Summary
Here we describe a protocol for generating brain organoids from human induced pluripotent stem cells (iPSCs). To obtain brain organoids in large quantities and of high quality, we use home-made mini bioreactors.
Abstract
The iPSC-derived brain organoid is a promising technology for in vitro modeling the pathologies of the nervous system and drug screening. This technology has emerged recently. It is still in its infancy and has some limitations unsolved yet. The current protocols do not allow obtaining organoids to be consistent enough for drug discovery and preclinical studies. The maturation of organoids can take up to a year, pushing the researchers to launch multiple differentiation processes simultaneously. It imposes additional costs for the laboratory in terms of space and equipment. In addition, brain organoids often have a necrotic zone in the center, which suffers from nutrient and oxygen deficiency. Hence, most current protocols use a circulating system for culture medium to improve nutrition.
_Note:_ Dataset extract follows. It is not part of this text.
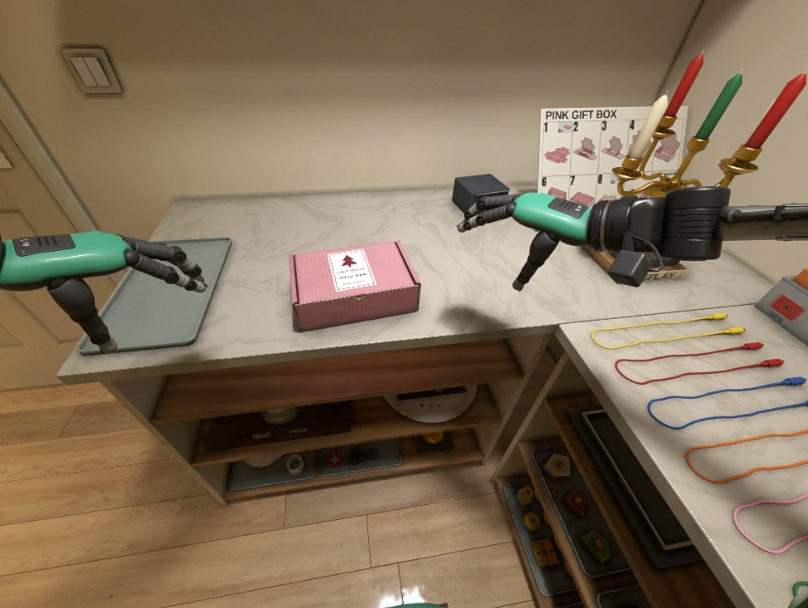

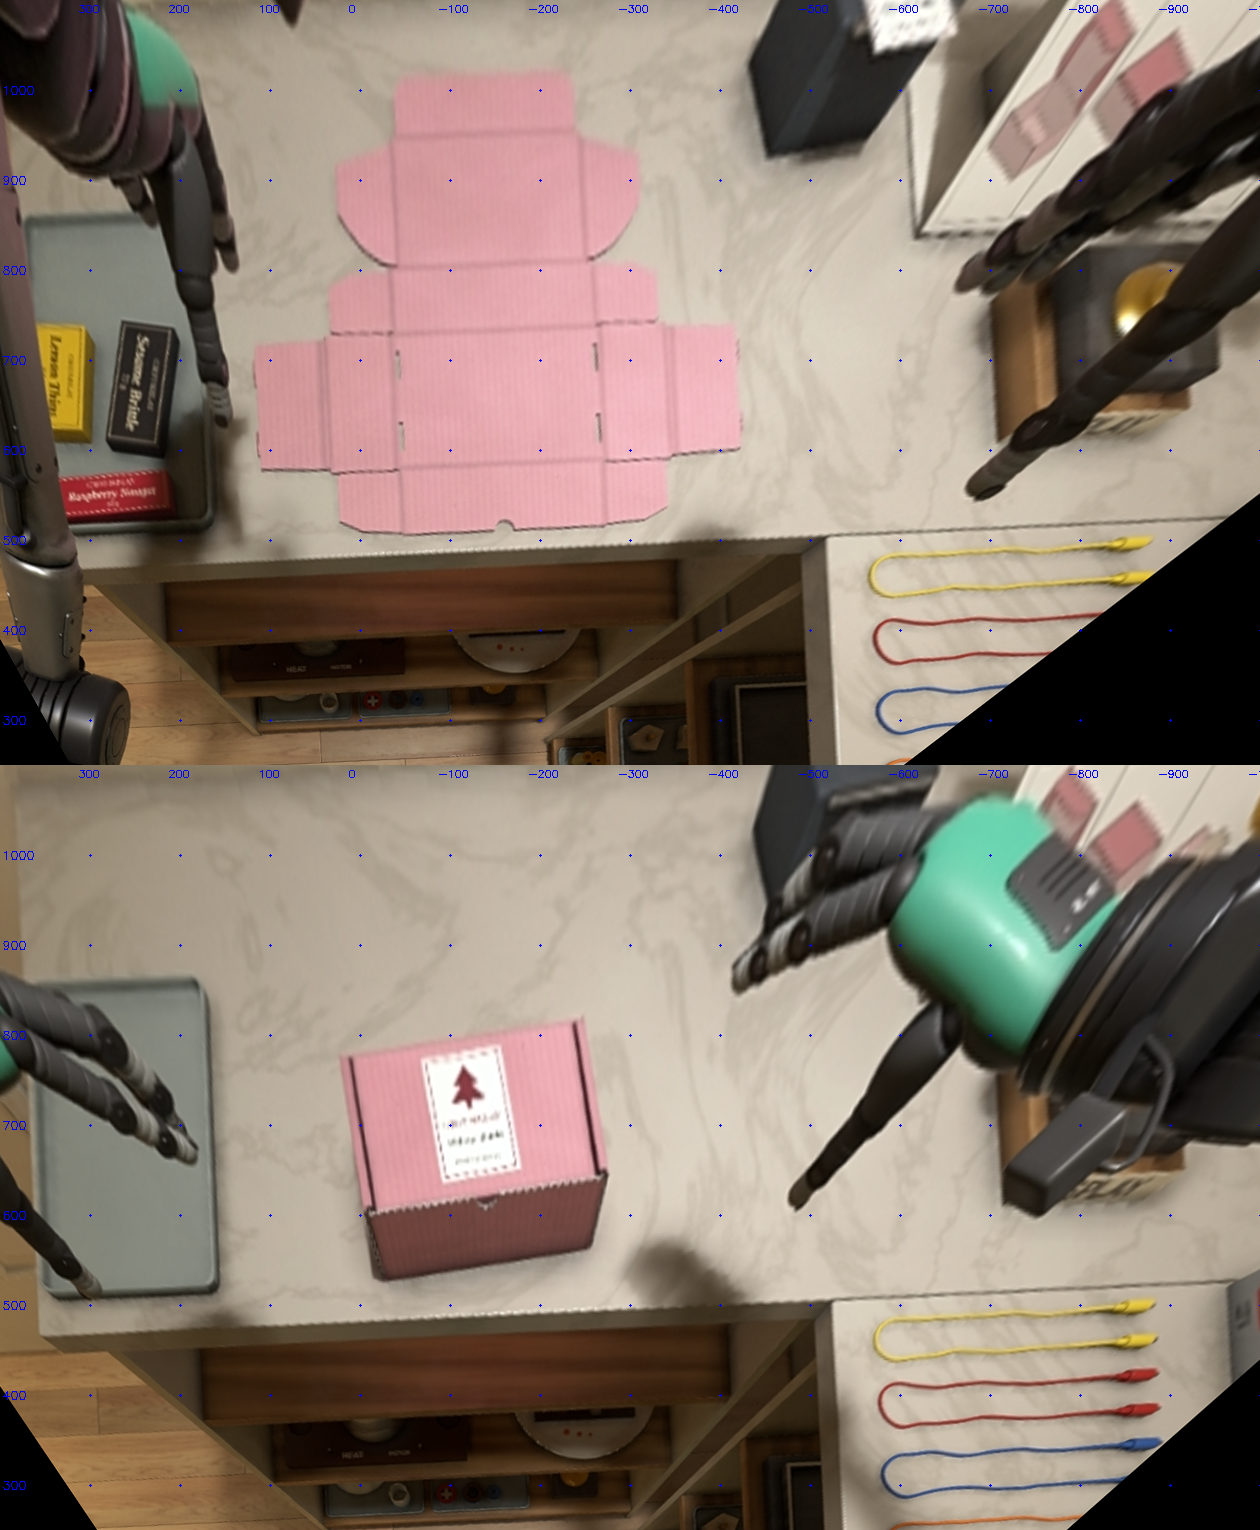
Meanwhile, there are no inexpensive dynamic systems or bioreactors for organoid cultivation. This paper describes a protocol for producing brain organoids in compact and inexpensive home-made mini bioreactors. This protocol allows obtaining high quality organoids in large quantities.
Introduction
Human iPSC-derived models are widely used in the studies of neurodevelopmental and neurodegenerative disorders1. Over the past decade, 3D brain tissue models, so-called brain organoids, essentially complemented traditional 2D neuronal cultures2. The organoids recapitulate to some extent the 3D architecture of the embryonic brain and allow more precise modeling. Many protocols are published for the generation of organoids representing different brain regions: cerebral cortex3,4,5, cerebellum6, midbrain, forebrain, hypothalamus7,8,9, and hippocampus10. There have been multiple examples of using organoids to study human nervous system diseases11. Also, the organoids were implemented in drug discoveries12 and used in studies of infectious diseases, including SARS-Cov-213,14.
The brain organoids can reach up to several millimeters in diameter. So, the inner zone of the organoid may suffer from hypoxia or malnutrition and eventually become necrotic. Therefore, many protocols include special bioreactors8, shakers, or microfluidic systems15. These devices may require large volumes of expensive cell culture media. Also, the cost of such equipment is usually high. Some bioreactors consist of many mechanical parts that make them difficult to sterilize for reuse.
Most protocols suffer from the "batch effect"16, which generates significant variability among organoids obtained from the identical iPSCs. This variability hinders drug testing or preclinical studies requiring uniformity. The high yield of organoids enough to select organoids of uniform size may partially solve this problem.
The time factor is also a significant problem. Matsui et al. (2018) showed that brain organoids require at least six months to reach maturity17. Trujillo et al. (2019) also demonstrated that electrophysiological activity occurred in organoids only after six months of cultivation18. Due to the long organoid maturation time, the researchers often launch new differentiation before completing the previous one. Multiple parallel processes of differentiation require additional expenses, equipment, and laboratory space.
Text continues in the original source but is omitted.